Economia

MPF-AM quer condenação de frigorífico que vende carde de origem ilegal

O Ministério Público Federal no Amazonas (MPF/AM) entrou com ação civil pública na Justiça Federal contra o frigorífico Manaus Frig, que comercializava carne oriunda de fazendas com áreas embargadas pelo Instituto Brasileiro do Meio Ambiente e dos Recursos Naturais Renováveis (Ibama) por irregularidades ambientais e sem nenhum tipo de licenciamento ambiental. O frigorífico está localizado no município de Iranduba (a 25 quilômetros de Manaus).

Investigações do MPF apontaram que o Manaus Frig comercializou, entre os anos de 2014 e 2015, 366 bovinos provenientes de fazendas com áreas embargadas localizadas nos municípios de Nhamundá, Apuí e Novo Aripuanã. O MPF destaca que o frigorífico vem contribuindo para o desmatamento da Floresta Amazônica e para a degradação do meio ambiente em geral, já que as fazendas que tiveram áreas embargadas pelo Ibama apresentam degradação ou outra ilegalidade ambiental associada à abertura irregular de pastagens, atentando, assim, contra os princípios constitucionais e compromissos internacionais.

De acordo com o artigo 54 do Decreto nº 6.514/08 – que pune como infração ambiental o comércio realizado pelo Manaus Frig –, quem adquire, intermedeia, transporta ou comercializa produto ou subproduto de origem animal ou vegetal produzido em área objeto de embargo deve pagar uma multa de R$ 500 por quilograma de produto bovino oriundo de fazendas com áreas embargadas. A competência para aplicação da multa prevista no decreto é do próprio Ibama.

Tentativas de acordo – Em 2009, o MPF/AM instaurou um inquérito civil público para investigar as relações econômicas, comerciais e de consumo entre todos os elos da cadeia produtiva das atividades que promovem o desmatamento da Floresta Amazônica no Estado do Amazonas, como a pecuária, a exploração madeireira, a agricultura de soja e outras monoculturas.

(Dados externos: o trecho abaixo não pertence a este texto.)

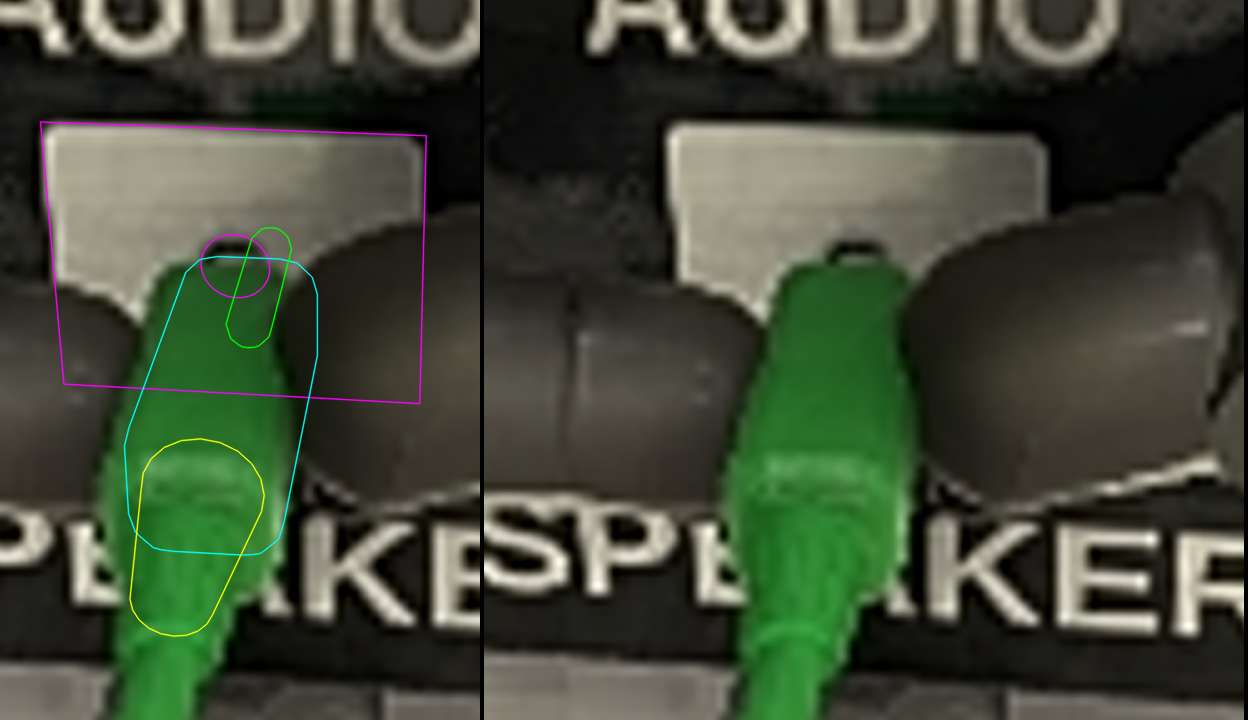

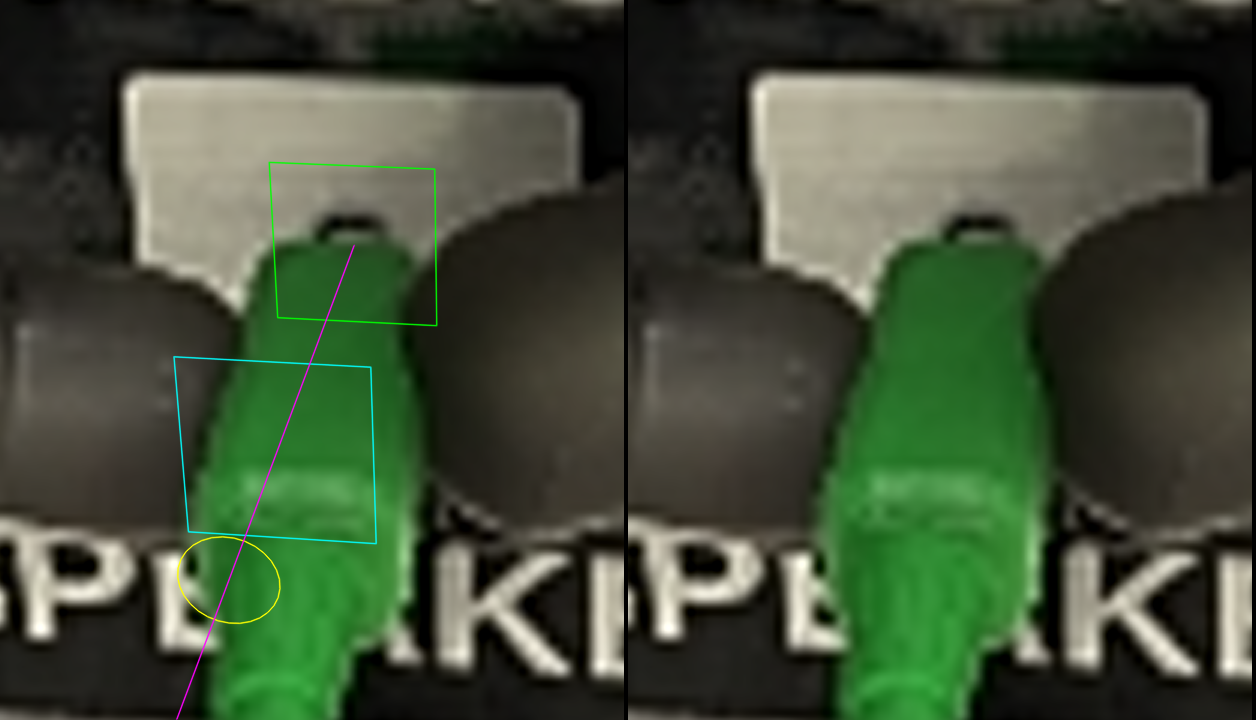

Como parte deste procedimento, a instituição vem realizando reuniões com representantes do setor de frigoríficos, a fim de que todos os seus integrantes possam regularizar suas atividades e passem a adotar padrões de responsabilidade socioambiental em suas cadeias de comercialização de produto bovino, exigindo licenciamento ambiental das fazendas que lhes fornecem carne e deixando de comprar produtos daquelas que tenham áreas desmatadas constantes na lista de embargo do Ibama ou que tenham sido demandadas pelo Ministério Público – civil ou criminalmente – em razão da prática de desmatamentos ilegais ou da exploração do trabalho análogo ao de escravo.

O MPF celebrou acordos com os maiores frigoríficos do estado do Amazonas a partir dos diálogos produzidos nessa atuação. Assim como os demais frigoríficos, o Manaus Frig teve oportunidade para aderir ao acordo proposto pelo MPF, que prevê a regularização e cumprimento da legislação de forma gradativa, mas não firmou o termo de ajustamento de conduta.